Painful to Watch

VaselineMany years ago, when I was paying a fortune to put down my ideas on 16mm film (Forty bucks to develop and print 100 feet of film—less than 3 minutes!) I had the idea of doing a video of just a guy talking into the camera, saying interesting things. At least I thought they were interesting: comments about life and stuff. This was before YouTube when everyone was (or tries to) do this. There was a time when I at least thought a talking head was interesting. One example I remember:

I don’t know much, but I do not that if you need to go to the store to buy a cucumber and a jar of Vaseline, you are best to make two trips.

I’ve been trying to put together a series of 5 minute videos that will not be painful to watch. It is potentially for the website Blifaloo. But who knows depending upon just how far I go with the cucumber/Vaseline jokes. It turns out, it is really hard to make a 5 minute video that is not painful to watch.

I’ve come up with something that I think works. Unfortunately, I’ve been too sick to record the stuff. But there’s a good side to this. It’s forced me to write a script. Because I respect people a lot, I will not print it here.

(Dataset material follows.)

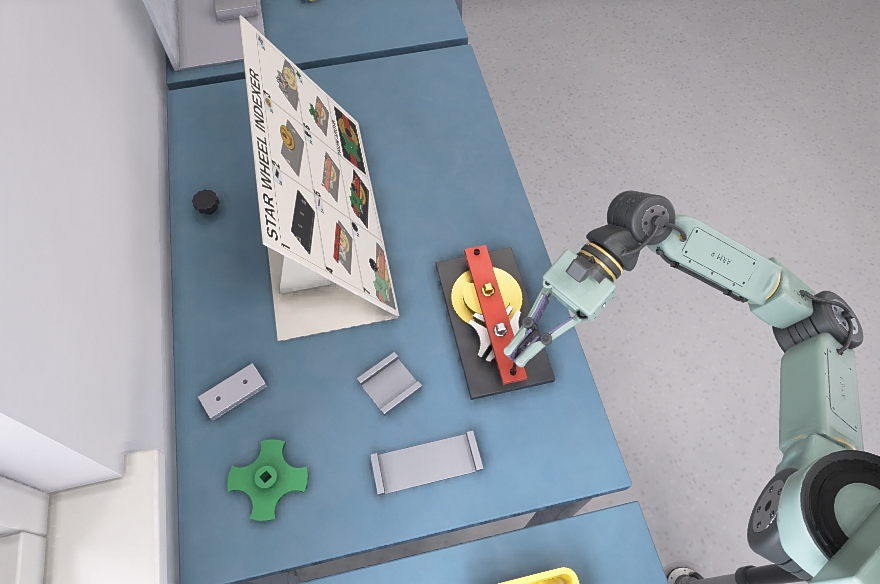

The basic idea—admittedly stolen from Beckett’s Endgame—is that there are two twins: Frank and Joe. Frank is never let outside the house and Joe is never let in. A stupid conceit, you say? I don’t think so. I could go on and on explaining thematic elements about how they represent a single person’s inner and outer personas, but I don’t even buy that shit. The main thing is that it allows me—Frank Moraes, bad actor—to do really short takes as well as allowing me—Frank Moraes, bad director—to switch scenes to different locations so that the stuff written by me—Frank Moraes, bad writer—isn’t painful to watch.

Ha cha cha cha!

The series is called “Good Bad and Uglies” and thus has three segments. The cucumber/Vaseline is the ugly part. The good part is about how Mr. Ed was the same show as ALF, except that Mr. Ed was funny. And the bad part is a little how-to about using Samuel Beckett to avoid panhandlers.

You can’t wait, can you?


I’ve been wrong all these years. It isn’t that Wilbur won’t tell anyone about Mr. Ed, it is that Mr. Ed will only talk to him. Of course, Mr. Ed is always calling people, so the show’s not exactly consistent. Here is the first half of the pilot episode. It is very funny.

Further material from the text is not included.